The Villa Abd-el-Tif, also known as la Villa Medicis algérienne, is a Moorish villa located in Algiers, Algeria. It is notable for having been set up in 1907 in emulation of the French Academy in Rome, the Villa Medici. It was, until 1962, home to the laureates of the Abd-el-Tif prize who were offered bursaries to continue their studies for two years in Algeria. Abandoned after the independence of the country, it was classified as a historical monument in 1967 and restored before reopening in 2008. It now houses the headquarters of the Agence algérienne pour le rayonnement culturel (AARC).
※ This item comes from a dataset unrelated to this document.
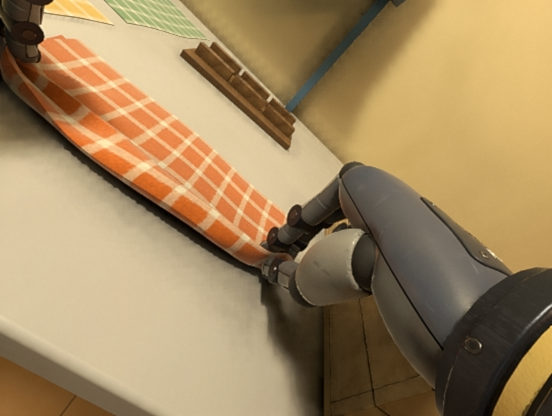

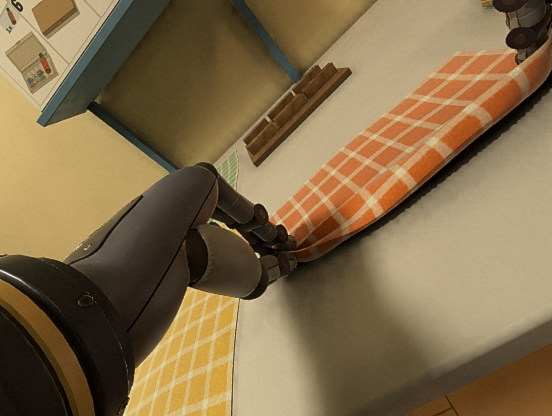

Unlike the Villa Médici in Rome there was no permanent French director; the artists had to organize the villa's activities in Algeria as part of the bursary conditions. The villa was not a venue for the teaching of local artists, this was provided already in the École supérieure des beaux-arts d'Alger established 1843.

The same model of a bursary was later imitated again with the Prix d'Indochine for painters 1920–1939, although no equivalent villa was established in Asia, artists relied on accommodation connected with the École des Beaux-Arts de l'Indochine in Hanoi. Finally the model was applied a fourth time for a bursary for painters and composers in residence at the Casa de Velázquez in Madrid, 1929–present.